Linux must have looked like a fucking gold mine to BayStar.
I find the whole idea disturbing. I'm crossing my fingers that before SCO dies, BayStar breathes its last too.
For whatever its worth, SCO's Mexico Webpage has been dead since friday (no ping answer). I know, it might be anything, but I still hope I can eventually see the same anwser I get from SCO's Polland exwebpage on the mexican site.
My other OS is the MCP!
(please mod me underrated, not funny ... I'd like some more karma)
Then say something insightful or informative, don't crack a standard slashdot joke and beg for karma.
-Colin
Neither. I probably didn't put it very clearly.
I don't profess to be a legal expert, but the American legal system was based on common law. That means that to a great extent the law is what "makes sense" (as interpreted at the time) rather than what is "universally true".
My primary intention was to point out that to simplify something as vast and complex as the American legal system down to a statement that money is the sole determinant of the law is a distortion of the truth. I say that because it is my feeling that the first step in abandoning your own social responsibility is to say that you can do absolutely nothing to shape events because everyting is being controlled by monied interests. Apathy suits the needs only of those who depend in it for cover.
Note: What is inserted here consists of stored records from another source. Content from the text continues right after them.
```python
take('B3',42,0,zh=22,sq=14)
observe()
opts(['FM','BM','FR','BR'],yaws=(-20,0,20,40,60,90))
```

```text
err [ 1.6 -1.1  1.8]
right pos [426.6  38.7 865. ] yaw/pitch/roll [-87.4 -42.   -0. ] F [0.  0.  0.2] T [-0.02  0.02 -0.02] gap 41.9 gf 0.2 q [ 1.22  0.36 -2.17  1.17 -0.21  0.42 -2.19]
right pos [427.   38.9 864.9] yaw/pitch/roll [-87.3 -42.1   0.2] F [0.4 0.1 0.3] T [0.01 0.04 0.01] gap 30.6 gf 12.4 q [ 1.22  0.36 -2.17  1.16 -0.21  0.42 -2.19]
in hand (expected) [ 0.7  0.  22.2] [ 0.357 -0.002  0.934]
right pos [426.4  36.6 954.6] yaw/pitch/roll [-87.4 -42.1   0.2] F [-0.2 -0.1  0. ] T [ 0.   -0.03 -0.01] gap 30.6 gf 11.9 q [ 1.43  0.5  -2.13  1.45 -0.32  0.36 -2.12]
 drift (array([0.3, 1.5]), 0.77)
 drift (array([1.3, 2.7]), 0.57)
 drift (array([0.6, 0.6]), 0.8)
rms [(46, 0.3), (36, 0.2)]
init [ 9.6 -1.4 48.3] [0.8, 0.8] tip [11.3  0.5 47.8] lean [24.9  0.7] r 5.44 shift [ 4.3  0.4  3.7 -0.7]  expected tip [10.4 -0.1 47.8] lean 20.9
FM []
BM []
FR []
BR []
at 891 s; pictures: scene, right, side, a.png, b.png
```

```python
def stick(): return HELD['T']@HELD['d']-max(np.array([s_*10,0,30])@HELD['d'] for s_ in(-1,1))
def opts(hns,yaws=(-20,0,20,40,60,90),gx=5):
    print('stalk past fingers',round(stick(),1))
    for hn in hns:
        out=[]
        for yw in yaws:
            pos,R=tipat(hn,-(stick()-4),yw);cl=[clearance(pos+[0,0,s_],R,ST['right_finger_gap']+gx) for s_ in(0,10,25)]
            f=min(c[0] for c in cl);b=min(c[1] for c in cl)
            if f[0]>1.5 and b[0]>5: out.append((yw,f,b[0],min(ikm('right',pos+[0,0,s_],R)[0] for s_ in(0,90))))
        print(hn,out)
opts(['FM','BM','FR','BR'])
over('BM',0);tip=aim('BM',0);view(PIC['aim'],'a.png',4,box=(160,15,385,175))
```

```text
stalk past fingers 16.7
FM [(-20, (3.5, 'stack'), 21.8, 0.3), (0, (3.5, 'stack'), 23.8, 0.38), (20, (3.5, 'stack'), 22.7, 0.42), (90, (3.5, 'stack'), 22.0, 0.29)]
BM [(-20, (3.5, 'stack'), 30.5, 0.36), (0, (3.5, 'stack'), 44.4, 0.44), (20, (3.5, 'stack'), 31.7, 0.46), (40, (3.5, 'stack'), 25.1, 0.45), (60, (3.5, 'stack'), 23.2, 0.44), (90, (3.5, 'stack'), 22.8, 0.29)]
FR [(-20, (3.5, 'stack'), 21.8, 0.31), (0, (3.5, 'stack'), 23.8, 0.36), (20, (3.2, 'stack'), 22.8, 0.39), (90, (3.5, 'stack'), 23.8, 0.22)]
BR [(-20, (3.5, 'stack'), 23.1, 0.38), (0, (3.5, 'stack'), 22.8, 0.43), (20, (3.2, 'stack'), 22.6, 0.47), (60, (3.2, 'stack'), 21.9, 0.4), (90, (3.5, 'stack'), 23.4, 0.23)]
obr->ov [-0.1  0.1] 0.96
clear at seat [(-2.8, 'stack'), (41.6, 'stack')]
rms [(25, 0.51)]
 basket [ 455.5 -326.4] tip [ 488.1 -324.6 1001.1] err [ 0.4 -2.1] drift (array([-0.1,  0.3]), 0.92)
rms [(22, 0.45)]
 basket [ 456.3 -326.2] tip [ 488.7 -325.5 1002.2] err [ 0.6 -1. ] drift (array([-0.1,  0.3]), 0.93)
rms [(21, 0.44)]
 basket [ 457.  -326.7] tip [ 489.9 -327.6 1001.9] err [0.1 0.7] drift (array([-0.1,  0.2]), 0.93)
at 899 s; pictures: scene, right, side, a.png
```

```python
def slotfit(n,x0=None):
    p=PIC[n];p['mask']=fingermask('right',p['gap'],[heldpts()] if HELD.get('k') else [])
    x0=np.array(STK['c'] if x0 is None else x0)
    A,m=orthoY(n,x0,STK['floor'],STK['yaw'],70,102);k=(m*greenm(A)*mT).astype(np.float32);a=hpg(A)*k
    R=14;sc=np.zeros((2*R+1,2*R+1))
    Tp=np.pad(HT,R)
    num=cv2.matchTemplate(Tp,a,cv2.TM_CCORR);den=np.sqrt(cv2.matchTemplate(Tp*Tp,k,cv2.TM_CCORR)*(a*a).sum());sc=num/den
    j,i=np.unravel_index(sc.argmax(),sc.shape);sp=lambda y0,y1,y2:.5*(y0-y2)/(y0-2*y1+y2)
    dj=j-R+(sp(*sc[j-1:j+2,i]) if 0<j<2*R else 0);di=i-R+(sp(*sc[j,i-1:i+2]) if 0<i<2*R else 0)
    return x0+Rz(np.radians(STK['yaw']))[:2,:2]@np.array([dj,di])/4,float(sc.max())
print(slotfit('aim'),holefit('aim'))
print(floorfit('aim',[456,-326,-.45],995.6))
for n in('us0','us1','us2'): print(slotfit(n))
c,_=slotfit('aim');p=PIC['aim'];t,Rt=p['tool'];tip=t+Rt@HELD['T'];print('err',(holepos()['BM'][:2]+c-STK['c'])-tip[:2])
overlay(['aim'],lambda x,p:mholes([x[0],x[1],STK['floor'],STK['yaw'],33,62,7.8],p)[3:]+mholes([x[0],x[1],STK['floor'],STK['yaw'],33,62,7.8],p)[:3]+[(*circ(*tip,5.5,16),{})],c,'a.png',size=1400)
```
Read the EFF's Fair Use FAQ
I'm not too familiar with moderation on Groklaw, but I would not be surprised to find your assessment correct. Moderation without accountability or transparency is rampant on the net. Outright deletions of trolling posts is a great way to win the battle but lose the war. Slashdot deserves mad props for being able to combat the trolls without resorting to mass post deletion. Some don't understand why this is so important. I was in a discussion with the owner of fark, and he saw outright deletions as just as "bad" as slashdot's moderation. The difference is that I can see everything pushed to -1, and feel confident that moderation is being applied correctly. In other systems, I have no idea if moderation is being abused.
To bring this back to the topic at hand, PJ should realize that the best way to fight ignorance and stupidity is with information, not moderation. Quashing the views of your opponents in any discussion makes you no better. The reason Groklaw has been so successful is in drudging up info that SCO would rather have had remained forgotten. The ultimate lesson should not be that SCO is bad, but that information is good. More information almost always leads us from deceit and error to truth and understanding.
--
As a final aside, I was so fed up with the abusive moderation on fark and other sites I've seen that I created my own to stand as a counter example of the way to run a web forum. It will likely never be very popular, but hey, it's better than just randomly bitching about such moderation. You can read more about it here.
When it's all about "sides", something important is missing. Both sides selecting jurors has to result in "balance of prejudice" and not "commitment to truth". In fact the latter quality could be seen as dangerous to both sides: an unknown quantity; better to have someone "on your team"!